Intraoperative Neurophysiological Monitoring - Surgical Procedures

Surgical Procedures

Patients benefit from neuromonitoring during certain surgical procedures, namely any surgery where there is risk to the nervous system. Most neuromonitoring is utilized by spine surgeons or neurosurgeons, but vascular, orthopedic, otolarygologists and urology surgeons have all utilized neuromonitoring as well.

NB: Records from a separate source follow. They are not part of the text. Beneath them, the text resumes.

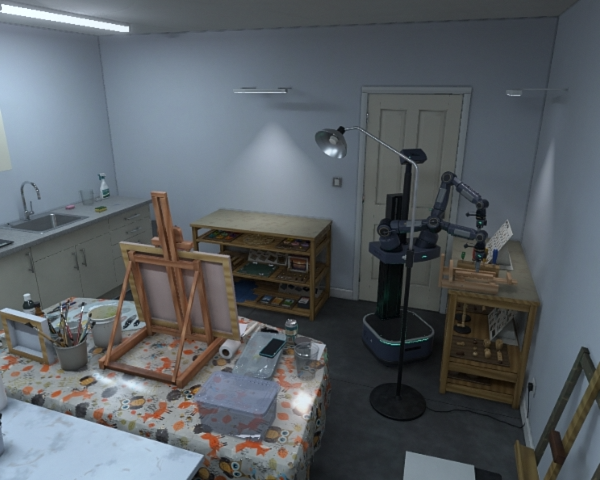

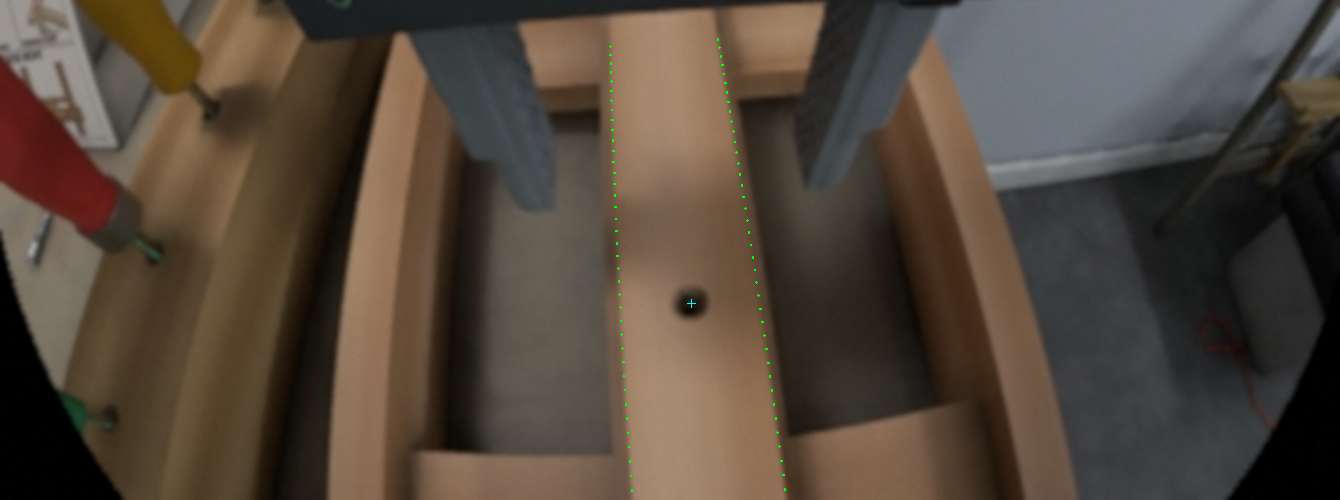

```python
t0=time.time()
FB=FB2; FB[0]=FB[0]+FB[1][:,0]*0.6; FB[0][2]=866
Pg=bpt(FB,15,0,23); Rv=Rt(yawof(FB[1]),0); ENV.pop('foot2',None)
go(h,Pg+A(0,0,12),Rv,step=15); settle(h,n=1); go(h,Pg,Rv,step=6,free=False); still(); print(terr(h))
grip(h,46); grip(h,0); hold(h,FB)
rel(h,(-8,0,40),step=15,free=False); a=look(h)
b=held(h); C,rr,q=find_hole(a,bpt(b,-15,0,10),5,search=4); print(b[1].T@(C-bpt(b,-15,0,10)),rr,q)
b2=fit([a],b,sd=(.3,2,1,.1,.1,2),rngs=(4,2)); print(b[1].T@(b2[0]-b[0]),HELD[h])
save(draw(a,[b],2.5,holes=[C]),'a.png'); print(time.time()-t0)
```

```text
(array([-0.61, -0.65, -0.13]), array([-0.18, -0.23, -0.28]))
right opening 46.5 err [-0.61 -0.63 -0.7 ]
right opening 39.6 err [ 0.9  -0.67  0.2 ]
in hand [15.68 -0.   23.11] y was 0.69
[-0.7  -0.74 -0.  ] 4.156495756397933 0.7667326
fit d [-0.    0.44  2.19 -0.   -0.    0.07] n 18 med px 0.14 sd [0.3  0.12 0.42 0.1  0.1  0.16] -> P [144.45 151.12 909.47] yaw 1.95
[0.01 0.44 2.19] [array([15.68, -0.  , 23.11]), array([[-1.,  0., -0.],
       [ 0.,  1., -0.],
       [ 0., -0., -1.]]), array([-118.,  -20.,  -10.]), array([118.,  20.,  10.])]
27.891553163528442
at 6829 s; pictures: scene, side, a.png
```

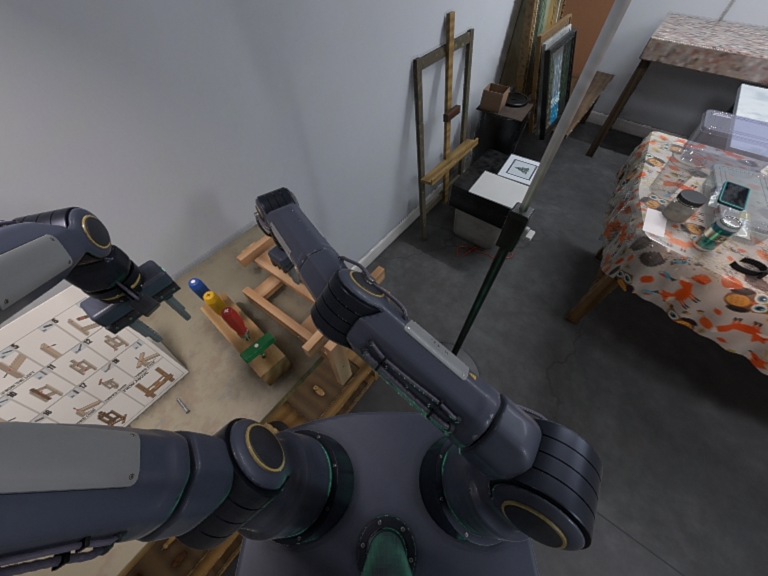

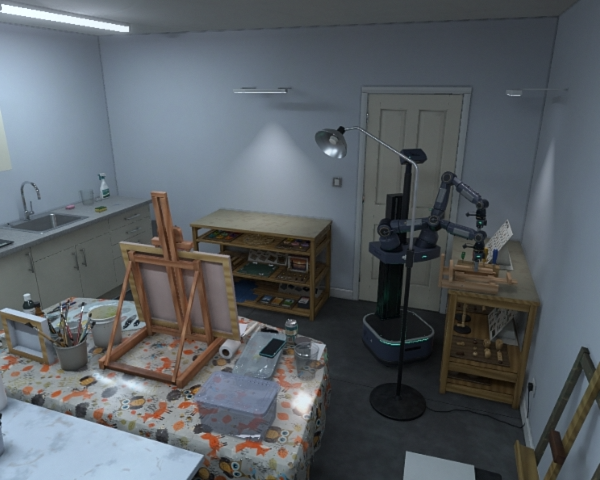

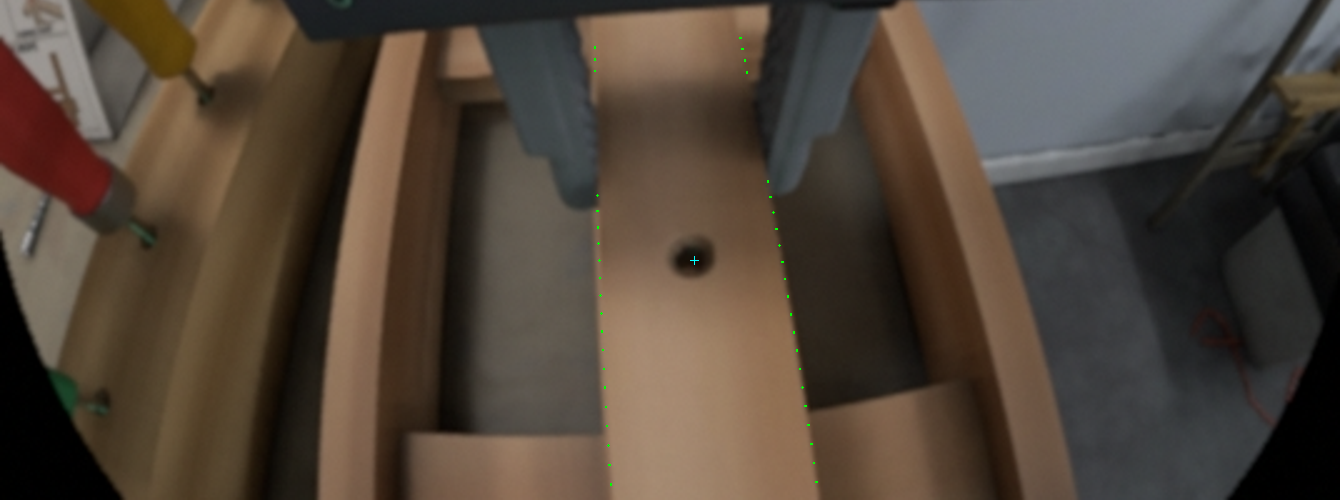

The most common applications are in neurosurgery such as spinal surgery; selected brain surgeries; carotid endarterectomy; ENT procedures such as acoustic neuroma (vestibular schwanoma) resection, parotidectomy; and nerve surgery. Motor evoked potentials have also been used in surgery for TAAA (thoracic-abdominal aortic aneurysms). Intraoperative monitoring is used

• to localize neural structures, for example to locate cranial nerves during skull base surgery;
• to test function of these structures; and
• for early detection of intraoperative injury, allowing for immediate corrective measures.

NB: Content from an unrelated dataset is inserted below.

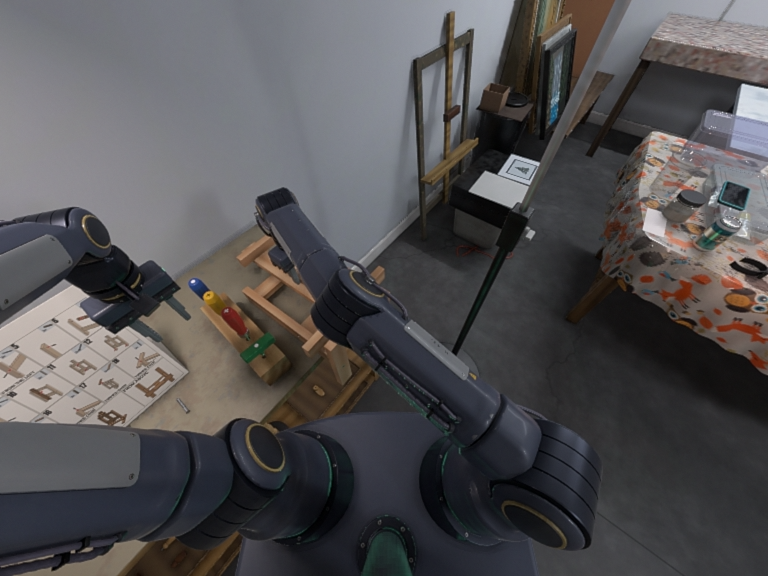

For example, during any surgery on the thoracic or cervical spinal column, there is some risk to the spinal cord. Since the 1970s, SSEP (somatosensory evoked potentials) have been used to monitor spinal cord function by stimulating a nerve distal to the surgery, and recording from the cerebral cortex or other locations rostral to the surgery. A baseline is obtained, and if there are no significant changes, the assumption is that the spinal cord has not been injured. If there is a significant change, corrective measures can be taken; for example, the hardware can be removed. More recently, transcranial electric motor evoked potentials (TCeMEP) have also been used for spinal cord monitoring. This is the reverse of SSEP; the motor cortex is stimulated transcranially, and recordings made from muscles in the limbs, or from spinal cord caudal to the surgery. This allows direct monitoring of motor tracts in the spinal cord. EEG electroencephalography is used for monitoring of cerebral function in neurovascular cases (cerebral aneurysms, carotid endarectomy) and for defining tumor margins in epilepsy surgery and some cerebral tumors.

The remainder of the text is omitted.